Era una noche gélida. Ella cubría con su manto nuboso todo el tejado estelar. Nubes grises pero tenaces, ocultaban la luna. La oscuridad y el frío húmedo se empezaban a inmiscuir entre mis pensamientos. Era completamente imposible librarse de aquella sensación. Recuerdo sentir hasta rabia por tener que centrarme tanto en esa falta de temperatura. Hasta el miedo se me congelaba y me hacía no pensar en él, o en ellos.
Aquel grito helado de agua que penetra por tu nariz hasta el tuétano de los huesos de la clavícula y el pecho, y de ahí no quiere salir. Quería apoderarse de mí, no dejarme pensar. El frío me agarraba los pies y ya subía por las pantorrillas, pero todavía poseía movilidad en los dedos.
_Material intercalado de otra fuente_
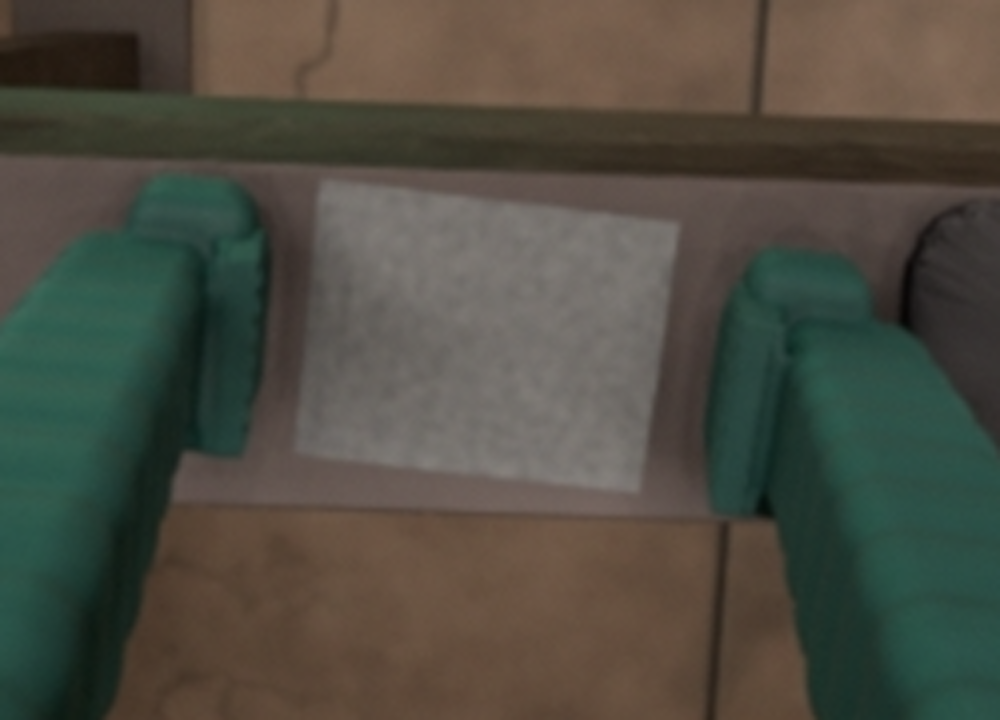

Le permitió la noche un huequecito a la Luna y me pude levantar y ver dónde pisaba. Recorrí el valle buscando un árbol hueco que recordé por el camino. No obstante, las nubes debían estar mosqueadas con nuestro satélite y no veía nada. Estaba tan oscuro que sentí el acecho de la reina de las sombras. El viento me empujó hasta otro árbol y me senté detrás de él para protegerme. Me tapé como pude con mi mísero saco de verano y cerré los ojos.
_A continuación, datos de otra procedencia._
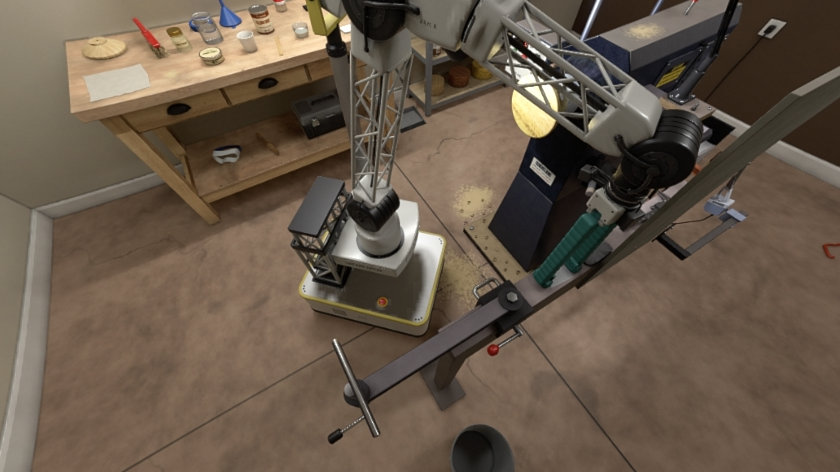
Cerré los ojos… Y poco a poco… mi verso se hizo más ligero y ventoso. Mi nariz y mis tubos nasales consiguieron calentar el aire. Mis pulmones son ahora veleros repentinos, que recogen de la atmósfera, pequeños fuegos. Allí se los regala a mis venas, que los depositarán en las chimeneas-mitocondrias de las células.
Mi corazón se erige como una deidad de la sangre. Una máquina todopoderosa que impulsa todo un sistema de calefacción centralizado, de reparto de recursos y recogida de deshechos. Nunca para de bombear, llueva o nieve, esté contento o triste.
Entonces estornudé y noté como las defensas de mi cuerpo expulsaban sin compasión a un potencial invasor. Pude sentir, incluso, a mi torrente sanguíneo retroceder y concentrarse en otros lugares de mi cuerpo donde hacía falta más calor, o más defensas, o más oxígeno.
Conseguí recuperar las fuerzas y atar el cinturón a mis neuronas. El frío ya no es suficiente para impedirme pensar. Veo y analizo un castaño grueso, que tiene seis o siete castañitos a su alrededor, con arbustos, musgos y helechos rodeando los árboles. Corto cuatro matojos de helechos para poder colocar apropiadamente mi esterilla. Los coloco cerca, para mañana, quizá esparcir sus esporas en señal de agradecimiento y perdón.
Respiro y contemplo los pequeños caulidios de los musgos en los que está tumbada mi cabeza. Mientras mi cuerpo termina de calentarse, pienso en el milagro que es que un rayo de sol que rebota en la tímida luna creciente de esta noche nublada, ilumine los tallitos minúsculos de este musgo. Vuelvo a escucharla, a respirar su Presencia. Está dentro de mí, es lo que soy. Hoy su aliento es gélido y hasta cruel, pero no tengo derecho a quejarme.
Ella es este cuerpo, este musgo, este tiempo. Y ahora, si Ella quiere, me dejará descansar.